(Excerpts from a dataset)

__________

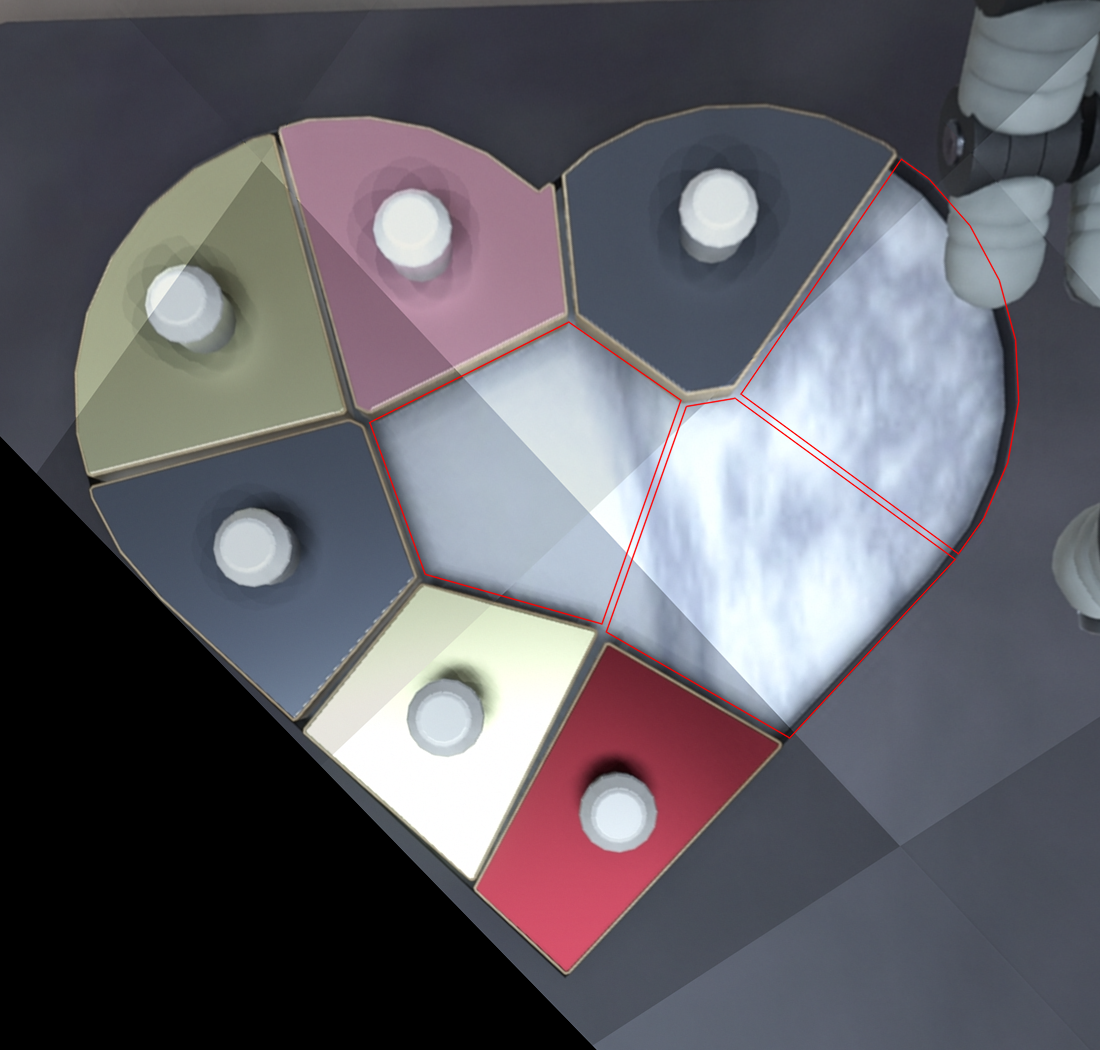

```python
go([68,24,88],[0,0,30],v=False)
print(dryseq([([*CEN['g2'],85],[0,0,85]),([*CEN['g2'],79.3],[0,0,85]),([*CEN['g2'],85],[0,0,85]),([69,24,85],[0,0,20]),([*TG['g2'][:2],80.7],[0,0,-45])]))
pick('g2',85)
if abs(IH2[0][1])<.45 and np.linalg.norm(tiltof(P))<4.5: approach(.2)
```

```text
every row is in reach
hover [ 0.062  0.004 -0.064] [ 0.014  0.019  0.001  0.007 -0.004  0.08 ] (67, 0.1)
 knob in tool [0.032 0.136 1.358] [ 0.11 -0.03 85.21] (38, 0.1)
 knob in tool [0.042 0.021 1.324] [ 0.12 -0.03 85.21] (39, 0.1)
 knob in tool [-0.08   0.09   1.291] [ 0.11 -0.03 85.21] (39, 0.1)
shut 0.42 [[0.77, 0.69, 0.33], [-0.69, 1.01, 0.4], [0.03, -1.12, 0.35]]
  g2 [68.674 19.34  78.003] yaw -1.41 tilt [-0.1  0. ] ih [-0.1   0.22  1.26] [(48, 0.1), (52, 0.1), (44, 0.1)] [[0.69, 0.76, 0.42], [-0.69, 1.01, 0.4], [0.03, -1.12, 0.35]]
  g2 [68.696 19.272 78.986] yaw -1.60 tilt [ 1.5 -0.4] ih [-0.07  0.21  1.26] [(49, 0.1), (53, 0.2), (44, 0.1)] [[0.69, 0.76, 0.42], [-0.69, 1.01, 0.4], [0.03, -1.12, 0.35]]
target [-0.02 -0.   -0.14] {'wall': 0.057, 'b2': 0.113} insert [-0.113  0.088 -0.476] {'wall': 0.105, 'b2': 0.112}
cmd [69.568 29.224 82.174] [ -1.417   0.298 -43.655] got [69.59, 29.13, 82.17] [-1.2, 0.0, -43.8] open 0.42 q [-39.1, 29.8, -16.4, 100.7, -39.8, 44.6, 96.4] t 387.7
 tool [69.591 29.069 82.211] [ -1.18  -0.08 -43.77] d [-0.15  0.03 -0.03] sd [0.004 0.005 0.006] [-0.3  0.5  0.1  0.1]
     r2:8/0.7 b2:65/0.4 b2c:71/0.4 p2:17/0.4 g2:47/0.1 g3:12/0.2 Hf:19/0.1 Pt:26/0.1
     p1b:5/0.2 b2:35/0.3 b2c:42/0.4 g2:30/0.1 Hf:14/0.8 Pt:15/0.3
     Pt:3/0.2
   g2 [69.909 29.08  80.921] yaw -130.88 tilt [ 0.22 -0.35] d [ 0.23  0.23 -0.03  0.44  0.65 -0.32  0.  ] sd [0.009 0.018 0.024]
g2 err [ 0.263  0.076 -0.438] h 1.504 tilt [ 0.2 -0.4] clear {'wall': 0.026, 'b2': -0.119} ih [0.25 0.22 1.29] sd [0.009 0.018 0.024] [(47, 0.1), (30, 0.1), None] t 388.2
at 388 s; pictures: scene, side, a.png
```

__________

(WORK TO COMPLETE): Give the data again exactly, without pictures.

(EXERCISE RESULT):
```python
go([68,24,88],[0,0,30],v=False)
print(dryseq([([*CEN['g2'],85],[0,0,85]),([*CEN['g2'],79.3],[0,0,85]),([*CEN['g2'],85],[0,0,85]),([69,24,85],[0,0,20]),([*TG['g2'][:2],80.7],[0,0,-45])]))
pick('g2',85)
if abs(IH2[0][1])<.45 and np.linalg.norm(tiltof(P))<4.5: approach(.2)
```

```text
every row is in reach
hover [ 0.062  0.004 -0.064] [ 0.014  0.019  0.001  0.007 -0.004  0.08 ] (67, 0.1)
 knob in tool [0.032 0.136 1.358] [ 0.11 -0.03 85.21] (38, 0.1)
 knob in tool [0.042 0.021 1.324] [ 0.12 -0.03 85.21] (39, 0.1)
 knob in tool [-0.08   0.09   1.291] [ 0.11 -0.03 85.21] (39, 0.1)
shut 0.42 [[0.77, 0.69, 0.33], [-0.69, 1.01, 0.4], [0.03, -1.12, 0.35]]
  g2 [68.674 19.34  78.003] yaw -1.41 tilt [-0.1  0. ] ih [-0.1   0.22  1.26] [(48, 0.1), (52, 0.1), (44, 0.1)] [[0.69, 0.76, 0.42], [-0.69, 1.01, 0.4], [0.03, -1.12, 0.35]]
  g2 [68.696 19.272 78.986] yaw -1.60 tilt [ 1.5 -0.4] ih [-0.07  0.21  1.26] [(49, 0.1), (53, 0.2), (44, 0.1)] [[0.69, 0.76, 0.42], [-0.69, 1.01, 0.4], [0.03, -1.12, 0.35]]
target [-0.02 -0.   -0.14] {'wall': 0.057, 'b2': 0.113} insert [-0.113  0.088 -0.476] {'wall': 0.105, 'b2': 0.112}
cmd [69.568 29.224 82.174] [ -1.417   0.298 -43.655] got [69.59, 29.13, 82.17] [-1.2, 0.0, -43.8] open 0.42 q [-39.1, 29.8, -16.4, 100.7, -39.8, 44.6, 96.4] t 387.7
 tool [69.591 29.069 82.211] [ -1.18  -0.08 -43.77] d [-0.15  0.03 -0.03] sd [0.004 0.005 0.006] [-0.3  0.5  0.1  0.1]
     r2:8/0.7 b2:65/0.4 b2c:71/0.4 p2:17/0.4 g2:47/0.1 g3:12/0.2 Hf:19/0.1 Pt:26/0.1
     p1b:5/0.2 b2:35/0.3 b2c:42/0.4 g2:30/0.1 Hf:14/0.8 Pt:15/0.3
     Pt:3/0.2
   g2 [69.909 29.08  80.921] yaw -130.88 tilt [ 0.22 -0.35] d [ 0.23  0.23 -0.03  0.44  0.65 -0.32  0.  ] sd [0.009 0.018 0.024]
g2 err [ 0.263  0.076 -0.438] h 1.504 tilt [ 0.2 -0.4] clear {'wall': 0.026, 'b2': -0.119} ih [0.25 0.22 1.29] sd [0.009 0.018 0.024] [(47, 0.1), (30, 0.1), None] t 388.2
at 388 s; pictures: scene, side, a.png
```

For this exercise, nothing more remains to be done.